Bedürfnisse in einer Beziehung: "Langzeitpaare werden sich immer ähnlicher"

Die Bedürfnisse, die wir in einer Beziehung offenbaren, können ganz andere sei, als unsere alltägliche Persönlichkeit vermuten lässt - das sagt zumindest der Psychologe Burghard Andresen. Brigitte.de hat sich mit ihm unterhalten.
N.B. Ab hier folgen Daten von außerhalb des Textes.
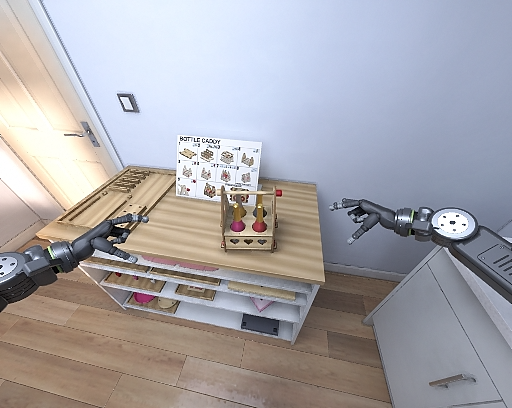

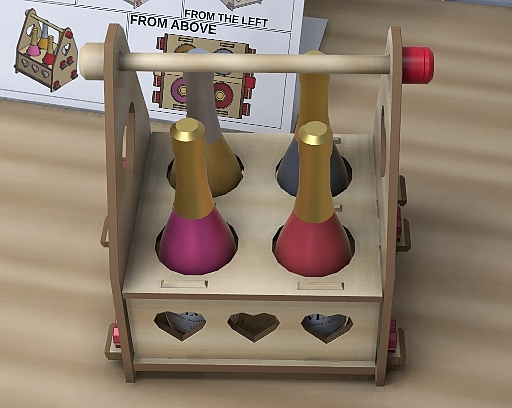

BRIGITTE.de: Herr Professor Andresen, Sie sagen, dass unsere „Beziehungspersönlickeit” nicht unbedingt identisch ist mit unserer allgemeinen Persönlichkeit. Wie kommen Sie darauf?

Burghard Andresen: Zum einen hat die Persönlichkeitsforschung und -diagnostik den Bereich intimer Beziehungen bisher weitgehend „ausgespart” - man könnte fast meinen: tabuisiert, so dass die üblichen wissenschaftlich fundierten Persönlichkeitstest keinen ausreichenden Aufschluss über unsere Beziehungspersönlichkeit geben. Zum anderen muss nach vielen eigenen Erfahrungen angenommen werden, dass die Beziehungspersönlichkeit sich tatsächlich recht eigenständig gegenüber den nicht beziehungsgebundenen Persönlichkeitsanteilen entwickelt. So kann es durchaus passieren, dass der dominante führungsstarke Manager im intimen Liebesleben lieber das "masochistische Häschen" gibt.

BRIGITTE.de: Können zwei Menschen miteinander glücklich werden, obwohl sie ganz verschiedene Beziehungspersönlichkeiten haben?

Burghard Andresen: Natürlich, grundsätzlich ja, aber es kommt im Detail darauf an, in welchen Bereichen die Gegensätze sich ausbilden. Manche Gegensätze sind reizvoll und anziehend, andere mögen funktionell passen im Sinne einer guten Arbeitsteilung ungleicher Partner. Bestimmte Gegensätze stiften jedoch eher schon massives Konfliktpotenzial und sollten möglichst bei der Partnerwahl berücksichtigt werden. Aber auch an ungünstigen Konstellationen kann man beratend und therapeutisch arbeiten. Die Beziehungspersönlichkeit entwickelt sich weiter, ist nicht ein für alle mal „in Stein gemeißelt”. Langzeitpaare werden sich auch zunehmend ähnlicher, im günstigen Falle werden die ungünstigen Gegensätze „abgeschliffen” und erträglicher.

BRIGITTE.de: Man kann die Beziehungspersönlichkeit also willentlich verändern.

Burghard Andresen: Ich denke, dass bewusste Willensakte allein nicht ausreichen, um die Beziehungspersönlichkeit zu ändern, jedenfalls nicht im Hauruck-Verfahren. Aber an der eigenen Persönlichkeit kontinuierlich zu arbeiten - vielleicht unterstützt durch verständnisvolle Mitmenschen unseres Vertrauens - ist immer möglich und nicht selten erfolgreich. Den wichtigsten Einfluss auf die Beziehungspersönlichkeit haben - natürlich - die Beziehungen selber. Wir wachsen mit ihnen, im positiven Falle, oder kümmern vor uns hin im negativen Falle. Vor allem eine gute Beziehung kann viel bewirken, auch manche nicht geheilte Wunden aus älteren Beziehungserfahrungen schließen.